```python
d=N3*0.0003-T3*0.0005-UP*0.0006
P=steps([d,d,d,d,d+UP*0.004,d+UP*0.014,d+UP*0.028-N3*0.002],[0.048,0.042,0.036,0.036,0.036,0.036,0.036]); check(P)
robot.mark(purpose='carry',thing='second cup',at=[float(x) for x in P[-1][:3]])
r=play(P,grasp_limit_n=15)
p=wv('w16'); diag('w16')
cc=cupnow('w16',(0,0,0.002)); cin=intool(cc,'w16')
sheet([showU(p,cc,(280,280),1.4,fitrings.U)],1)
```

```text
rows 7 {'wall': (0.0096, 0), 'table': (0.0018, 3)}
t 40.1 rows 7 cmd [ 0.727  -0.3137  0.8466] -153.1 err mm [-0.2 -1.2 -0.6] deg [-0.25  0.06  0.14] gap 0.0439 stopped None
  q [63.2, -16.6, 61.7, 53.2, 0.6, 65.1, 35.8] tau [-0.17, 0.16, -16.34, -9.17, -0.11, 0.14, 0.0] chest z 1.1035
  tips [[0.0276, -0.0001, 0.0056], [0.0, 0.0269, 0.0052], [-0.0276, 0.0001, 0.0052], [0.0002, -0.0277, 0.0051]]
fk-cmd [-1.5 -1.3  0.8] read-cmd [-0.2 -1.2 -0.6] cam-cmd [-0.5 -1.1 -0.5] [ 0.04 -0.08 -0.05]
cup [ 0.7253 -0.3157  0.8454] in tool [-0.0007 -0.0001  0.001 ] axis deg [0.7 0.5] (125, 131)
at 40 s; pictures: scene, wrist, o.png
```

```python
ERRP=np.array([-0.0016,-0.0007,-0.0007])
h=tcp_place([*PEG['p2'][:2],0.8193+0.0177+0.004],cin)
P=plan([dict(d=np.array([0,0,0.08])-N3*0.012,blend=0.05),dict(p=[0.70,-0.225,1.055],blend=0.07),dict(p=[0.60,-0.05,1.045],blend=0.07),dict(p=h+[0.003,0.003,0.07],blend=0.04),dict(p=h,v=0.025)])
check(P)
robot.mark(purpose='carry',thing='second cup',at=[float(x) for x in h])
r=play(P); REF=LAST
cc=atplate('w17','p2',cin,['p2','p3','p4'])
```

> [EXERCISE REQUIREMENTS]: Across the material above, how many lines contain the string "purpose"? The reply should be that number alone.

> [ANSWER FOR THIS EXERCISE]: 2